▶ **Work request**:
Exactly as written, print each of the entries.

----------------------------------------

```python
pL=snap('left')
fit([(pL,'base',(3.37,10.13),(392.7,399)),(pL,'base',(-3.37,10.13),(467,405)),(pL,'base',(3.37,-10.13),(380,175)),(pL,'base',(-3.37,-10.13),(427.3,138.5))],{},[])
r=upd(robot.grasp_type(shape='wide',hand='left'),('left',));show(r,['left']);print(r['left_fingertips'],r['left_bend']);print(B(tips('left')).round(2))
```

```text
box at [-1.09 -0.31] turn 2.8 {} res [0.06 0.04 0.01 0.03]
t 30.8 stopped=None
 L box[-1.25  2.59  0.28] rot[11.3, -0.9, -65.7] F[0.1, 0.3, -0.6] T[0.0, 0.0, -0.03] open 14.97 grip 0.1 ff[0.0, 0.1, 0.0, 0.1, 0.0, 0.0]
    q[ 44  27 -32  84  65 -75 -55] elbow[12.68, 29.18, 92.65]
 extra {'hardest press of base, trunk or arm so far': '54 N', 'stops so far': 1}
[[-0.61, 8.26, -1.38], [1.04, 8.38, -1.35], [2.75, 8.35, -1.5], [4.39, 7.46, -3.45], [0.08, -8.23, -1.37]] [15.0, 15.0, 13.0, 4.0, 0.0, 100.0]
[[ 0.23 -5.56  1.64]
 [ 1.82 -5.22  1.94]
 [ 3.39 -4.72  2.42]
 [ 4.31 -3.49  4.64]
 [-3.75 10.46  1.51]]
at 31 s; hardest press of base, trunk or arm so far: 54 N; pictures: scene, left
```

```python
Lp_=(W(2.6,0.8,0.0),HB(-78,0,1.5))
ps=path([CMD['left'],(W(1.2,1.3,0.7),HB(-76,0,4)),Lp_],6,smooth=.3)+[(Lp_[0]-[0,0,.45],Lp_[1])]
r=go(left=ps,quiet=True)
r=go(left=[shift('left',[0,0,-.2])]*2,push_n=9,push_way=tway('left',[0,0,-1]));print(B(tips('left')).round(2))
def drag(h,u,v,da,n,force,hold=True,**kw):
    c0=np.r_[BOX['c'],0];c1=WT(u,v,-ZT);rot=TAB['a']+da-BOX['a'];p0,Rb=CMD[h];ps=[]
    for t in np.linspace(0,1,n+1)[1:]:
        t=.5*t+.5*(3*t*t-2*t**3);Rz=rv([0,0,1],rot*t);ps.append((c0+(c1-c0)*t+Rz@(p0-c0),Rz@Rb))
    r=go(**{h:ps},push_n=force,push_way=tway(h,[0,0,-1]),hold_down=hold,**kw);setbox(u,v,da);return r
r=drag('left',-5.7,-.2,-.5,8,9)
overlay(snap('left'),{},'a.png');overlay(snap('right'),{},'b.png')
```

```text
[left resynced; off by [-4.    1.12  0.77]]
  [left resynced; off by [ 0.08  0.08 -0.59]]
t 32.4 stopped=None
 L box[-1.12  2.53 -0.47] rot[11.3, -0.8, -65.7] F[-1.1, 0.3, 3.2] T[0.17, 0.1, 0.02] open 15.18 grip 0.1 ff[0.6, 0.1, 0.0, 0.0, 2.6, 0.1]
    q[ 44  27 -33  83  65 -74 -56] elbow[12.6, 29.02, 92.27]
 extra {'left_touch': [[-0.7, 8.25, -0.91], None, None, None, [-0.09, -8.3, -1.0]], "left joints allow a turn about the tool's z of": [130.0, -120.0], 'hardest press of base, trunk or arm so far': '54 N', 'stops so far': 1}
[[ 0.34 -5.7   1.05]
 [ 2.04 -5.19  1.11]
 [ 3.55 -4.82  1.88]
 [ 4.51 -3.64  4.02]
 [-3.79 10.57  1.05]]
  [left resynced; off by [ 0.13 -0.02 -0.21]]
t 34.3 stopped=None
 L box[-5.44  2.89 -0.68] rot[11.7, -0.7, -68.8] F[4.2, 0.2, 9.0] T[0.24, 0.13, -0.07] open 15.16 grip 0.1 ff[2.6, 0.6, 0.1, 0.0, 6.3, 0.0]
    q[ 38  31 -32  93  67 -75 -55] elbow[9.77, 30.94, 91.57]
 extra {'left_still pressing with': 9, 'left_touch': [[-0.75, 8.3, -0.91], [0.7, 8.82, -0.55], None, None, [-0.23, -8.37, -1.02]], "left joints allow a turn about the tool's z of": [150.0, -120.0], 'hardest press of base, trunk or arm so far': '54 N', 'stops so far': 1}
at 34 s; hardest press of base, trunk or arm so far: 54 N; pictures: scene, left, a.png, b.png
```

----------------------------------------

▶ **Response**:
```python
pL=snap('left')
fit([(pL,'base',(3.37,10.13),(392.7,399)),(pL,'base',(-3.37,10.13),(467,405)),(pL,'base',(3.37,-10.13),(380,175)),(pL,'base',(-3.37,-10.13),(427.3,138.5))],{},[])
r=upd(robot.grasp_type(shape='wide',hand='left'),('left',));show(r,['left']);print(r['left_fingertips'],r['left_bend']);print(B(tips('left')).round(2))
```

```text
box at [-1.09 -0.31] turn 2.8 {} res [0.06 0.04 0.01 0.03]
t 30.8 stopped=None
 L box[-1.25  2.59  0.28] rot[11.3, -0.9, -65.7] F[0.1, 0.3, -0.6] T[0.0, 0.0, -0.03] open 14.97 grip 0.1 ff[0.0, 0.1, 0.0, 0.1, 0.0, 0.0]
    q[ 44  27 -32  84  65 -75 -55] elbow[12.68, 29.18, 92.65]
 extra {'hardest press of base, trunk or arm so far': '54 N', 'stops so far': 1}
[[-0.61, 8.26, -1.38], [1.04, 8.38, -1.35], [2.75, 8.35, -1.5], [4.39, 7.46, -3.45], [0.08, -8.23, -1.37]] [15.0, 15.0, 13.0, 4.0, 0.0, 100.0]
[[ 0.23 -5.56  1.64]
 [ 1.82 -5.22  1.94]
 [ 3.39 -4.72  2.42]
 [ 4.31 -3.49  4.64]
 [-3.75 10.46  1.51]]
at 31 s; hardest press of base, trunk or arm so far: 54 N; pictures: scene, left
```

```python
Lp_=(W(2.6,0.8,0.0),HB(-78,0,1.5))
ps=path([CMD['left'],(W(1.2,1.3,0.7),HB(-76,0,4)),Lp_],6,smooth=.3)+[(Lp_[0]-[0,0,.45],Lp_[1])]
r=go(left=ps,quiet=True)
r=go(left=[shift('left',[0,0,-.2])]*2,push_n=9,push_way=tway('left',[0,0,-1]));print(B(tips('left')).round(2))
def drag(h,u,v,da,n,force,hold=True,**kw):
    c0=np.r_[BOX['c'],0];c1=WT(u,v,-ZT);rot=TAB['a']+da-BOX['a'];p0,Rb=CMD[h];ps=[]
    for t in np.linspace(0,1,n+1)[1:]:
        t=.5*t+.5*(3*t*t-2*t**3);Rz=rv([0,0,1],rot*t);ps.append((c0+(c1-c0)*t+Rz@(p0-c0),Rz@Rb))
    r=go(**{h:ps},push_n=force,push_way=tway(h,[0,0,-1]),hold_down=hold,**kw);setbox(u,v,da);return r
r=drag('left',-5.7,-.2,-.5,8,9)
overlay(snap('left'),{},'a.png');overlay(snap('right'),{},'b.png')
```

```text
[left resynced; off by [-4.    1.12  0.77]]
  [left resynced; off by [ 0.08  0.08 -0.59]]
t 32.4 stopped=None
 L box[-1.12  2.53 -0.47] rot[11.3, -0.8, -65.7] F[-1.1, 0.3, 3.2] T[0.17, 0.1, 0.02] open 15.18 grip 0.1 ff[0.6, 0.1, 0.0, 0.0, 2.6, 0.1]
    q[ 44  27 -33  83  65 -74 -56] elbow[12.6, 29.02, 92.27]
 extra {'left_touch': [[-0.7, 8.25, -0.91], None, None, None, [-0.09, -8.3, -1.0]], "left joints allow a turn about the tool's z of": [130.0, -120.0], 'hardest press of base, trunk or arm so far': '54 N', 'stops so far': 1}
[[ 0.34 -5.7   1.05]
 [ 2.04 -5.19  1.11]
 [ 3.55 -4.82  1.88]
 [ 4.51 -3.64  4.02]
 [-3.79 10.57  1.05]]
  [left resynced; off by [ 0.13 -0.02 -0.21]]
t 34.3 stopped=None
 L box[-5.44  2.89 -0.68] rot[11.7, -0.7, -68.8] F[4.2, 0.2, 9.0] T[0.24, 0.13, -0.07] open 15.16 grip 0.1 ff[2.6, 0.6, 0.1, 0.0, 6.3, 0.0]
    q[ 38  31 -32  93  67 -75 -55] elbow[9.77, 30.94, 91.57]
 extra {'left_still pressing with': 9, 'left_touch': [[-0.75, 8.3, -0.91], [0.7, 8.82, -0.55], None, None, [-0.23, -8.37, -1.02]], "left joints allow a turn about the tool's z of": [150.0, -120.0], 'hardest press of base, trunk or arm so far': '54 N', 'stops so far': 1}
at 34 s; hardest press of base, trunk or arm so far: 54 N; pictures: scene, left, a.png, b.png
```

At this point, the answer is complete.